十七階のサーバーに光回線を通じて送信された情報が適時記録されていくデータが古いものから新しいものへと書き換えられている。

芹沢美沙は珍しく左の眼帯を外し、周波数帯域を調整することで関係者以外立入禁止エリアで大手通信業者が扱う機密情報にアクセスしようとしている。

「多分ね、左眼が意志を持って私を導こうとしている感覚は信じられないけれど、本当だと思う。近くにあなたによく似た人がいるってことがわかるから。けど、ほんの少しの違和感が私の存在をデータに溶け込ませて希釈されているような気持ちになってくる。『彼ら』が求めているものがなんなのか少しずつ私は理解できるようになってきた気がするんだ」

大和艦内の至るところからありとあらゆるデータが集積されているサーバルームがあるのは高層ビルが建ち並んでいるあたり一帯でも一際目立つ二百七十二メートルの超高層建築で、まるで悪意も善意も0と1の信号に還元してしまうことで意味と無意味の区別とすらなくしてしまった情報という不可視の現象そのものに囲まれた場所では自分という確実であるはずの信号ですら曖昧になってくる。

吐き出した言葉が見知らぬ場所で光を求めてうずくまっている暗闇に向かって収束していく。

「ぼくは今、地下の牢獄で収監されている。君と同じように欠けたパーツを探して歩いているぼくの思念がいつまでも幼いままでいようと止まり続ける君を救い出そうとしているんだ。それはきっと複製されたデータとしてどこかにしまいこまれているのかもしれない。なぜかオリジナルだけを求めて足掻き続けているぼくを嘲笑うようにして」

この場所にいつから閉じ込められているのか既に分からなくなってしまったまま暗闇を反響する音で残心によって前に進もうとする大人たちともう夢を忘れてしまった子供たちの争いに巻き込まれていることに気付き、どうにかして抜け出そうとするのではなくかつて瞼の裏に映っていた光がとても恋しくなった思いを抱きしめようと願いながら、斉藤誠は少しずつ過敏さを増していく聴覚が誰よりも愛おしい声を簡単に掴み取ってしまえることにちょっとだけ迷いを感じてしまう。

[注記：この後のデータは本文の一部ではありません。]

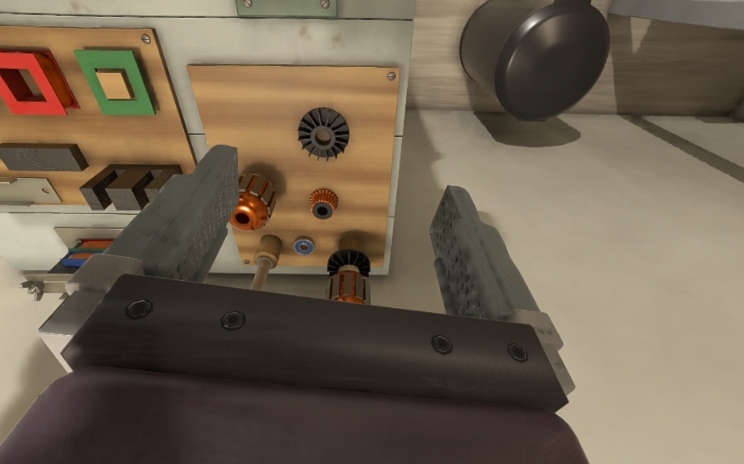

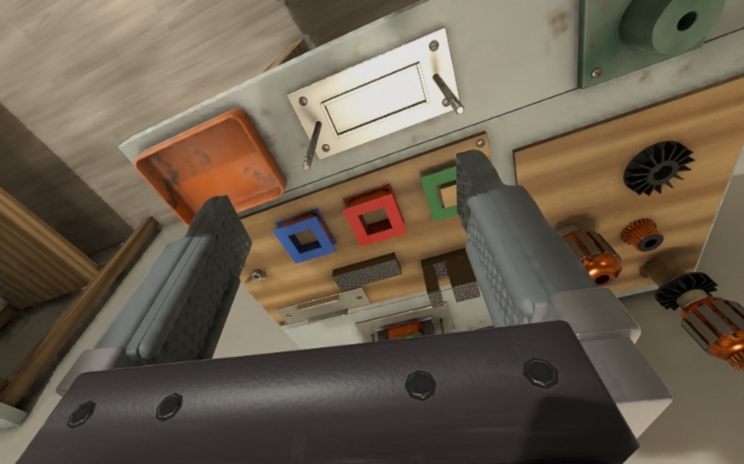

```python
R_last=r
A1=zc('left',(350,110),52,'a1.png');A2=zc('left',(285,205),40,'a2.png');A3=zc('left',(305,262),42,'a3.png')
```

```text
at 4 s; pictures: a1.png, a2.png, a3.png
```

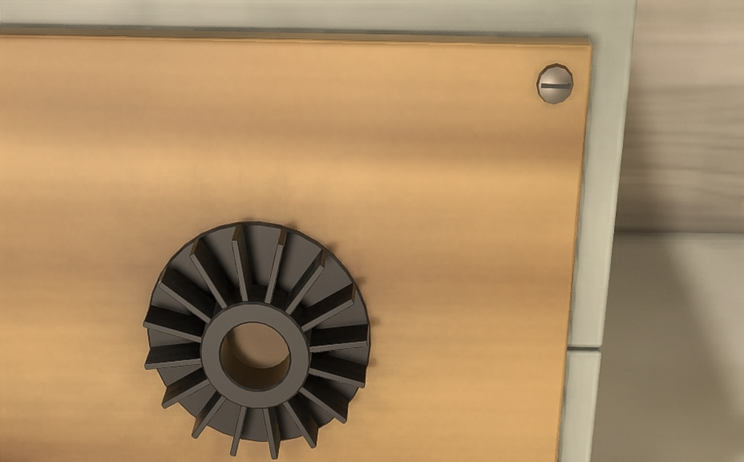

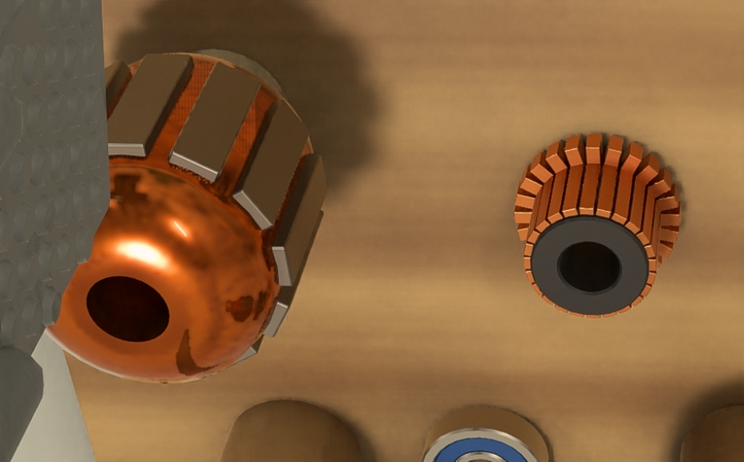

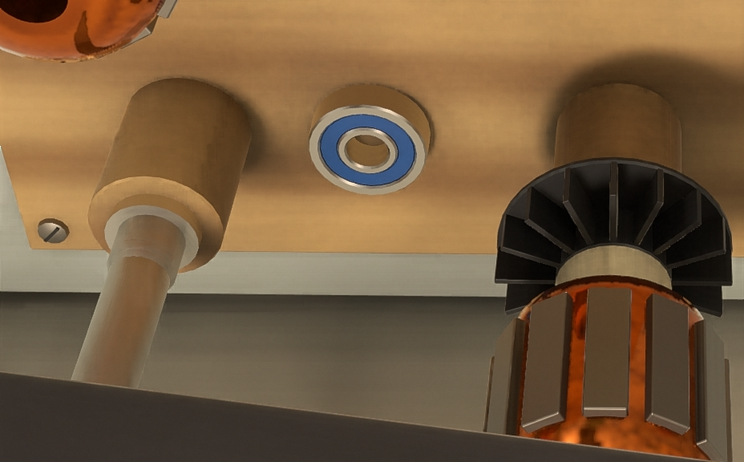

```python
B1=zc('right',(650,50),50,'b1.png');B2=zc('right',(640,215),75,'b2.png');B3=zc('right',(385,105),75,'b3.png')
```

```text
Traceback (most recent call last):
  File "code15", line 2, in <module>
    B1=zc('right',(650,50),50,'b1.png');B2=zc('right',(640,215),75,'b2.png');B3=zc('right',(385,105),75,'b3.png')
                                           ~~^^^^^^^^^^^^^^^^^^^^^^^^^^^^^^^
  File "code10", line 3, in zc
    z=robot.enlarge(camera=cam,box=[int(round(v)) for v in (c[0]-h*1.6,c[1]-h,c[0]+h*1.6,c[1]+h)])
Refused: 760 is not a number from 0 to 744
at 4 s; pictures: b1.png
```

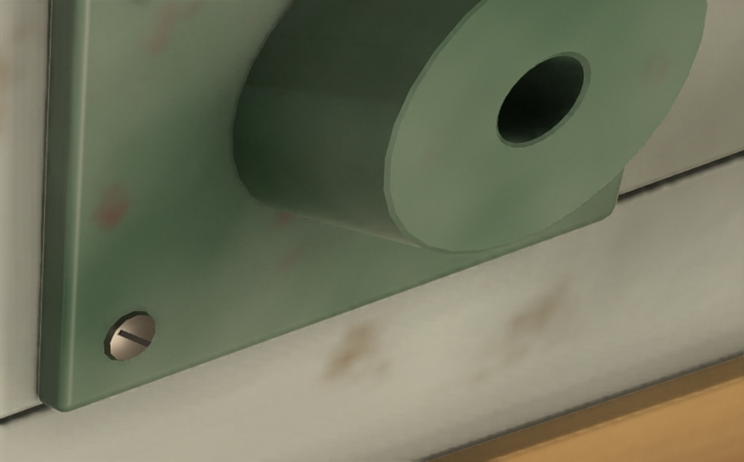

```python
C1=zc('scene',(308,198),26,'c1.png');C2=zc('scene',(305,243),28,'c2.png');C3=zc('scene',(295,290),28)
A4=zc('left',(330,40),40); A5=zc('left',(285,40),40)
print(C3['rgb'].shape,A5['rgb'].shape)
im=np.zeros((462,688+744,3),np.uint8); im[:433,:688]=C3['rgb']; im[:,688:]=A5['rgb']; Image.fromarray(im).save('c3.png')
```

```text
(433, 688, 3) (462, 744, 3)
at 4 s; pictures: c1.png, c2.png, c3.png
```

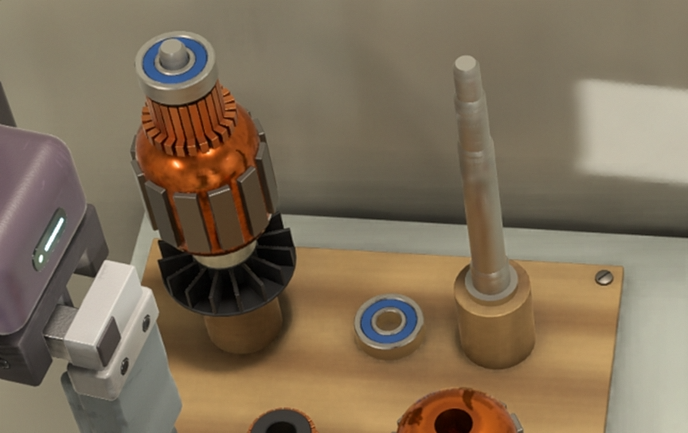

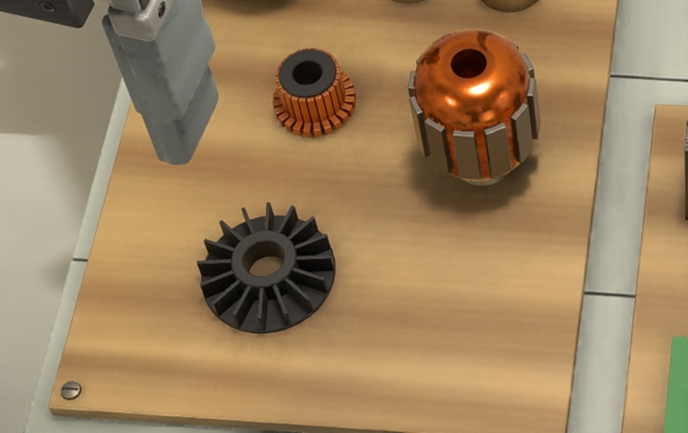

受け継がれてきた意志を抱えて進化してきた人間という存在そのものを超えることに囚われたままぼくたちに与えてきた脳髄の拡張実験によってぼくは認識と知覚を光が失われる前に持っていたものとは別次元の状態へと移行し始めていることを全神経で感じ取りながらも、過負荷を与えることで最大限の効率と効果を得ようとしてきた開発者たちが目指した人類の究極的進化とはどういう意味で捉えるべきなのかをとても久しぶりにゆっくりとたっぷりと時間を使って思考を重ねて暗闇の傍で寝転ぶ牢獄でたった一人であることを十二分に噛み締めているとひっそりと研ぎ澄まされた感覚がぼくを求めていることに気付いてしまう。

──ぼくは死っていうんだ。名前を覚えられてもきっとすぐに消えてしまうんだな──

とても冷たい暗闇がぼくの周りを包み込んでいる。

コンクリートと鉄格子が周囲を満たし始めた霊気によって温度を加速度的に低下させながら、五月の半ばだというのに、眠りの友人が傍にきているということを確実にぼくに伝えてくる。

『意識の非音声化』及び『非可聴領域』で行われている思考の接続は現在遮断されている為か、孤独、と呼ばれる当たり前に人が感じる感覚をとても大切にしたまま決してどこにも逃さないように丁寧にぼくは享受している。

刹那の覚醒が狭間から抜け出してくるようにコツコツコツコツという足音と供にガリガリと床を硬質な素材によって擦られる音が響いてコンクリートの壁に反射して無機質と区別のつかない反復運動が近づいてくるのを感じ取る。

余分な情報認識によって抑制されていない為に処理能力が通常よりもクロックアップされている海馬が聴覚野を極限値まで導いている影響で反射した音響が正確に感じ取れ、どのようなルックスの人物が近付いてきているかどうかまで象徴として捉えることで、ぼくの脳髄が想像によってイメージを無限大に膨らませていく。

恐らく合皮で出来た男ものの革靴を履いた人物が鋼鉄で作られた一メートル五十センチほどの円柱状のものを引き摺りながら百七十センチ後半の身体にも似合わないとてもサイズの大きいロングTシャツをきて太めのバギーパンツを履いてゆっくりと近付いてくる。

顔のかたちまではわからないけれど、頭部に当たる反響音が鈍ってウネリを与えていることからヘアスタイルはショートパーマを掛けて縮れていて推測の範囲でしかないけれど、その男はニヤつきながら鋼鉄の円柱を引き摺って、聴覚が極度に過敏になったぼくのいる牢屋の前まで近付いて立ち止まる。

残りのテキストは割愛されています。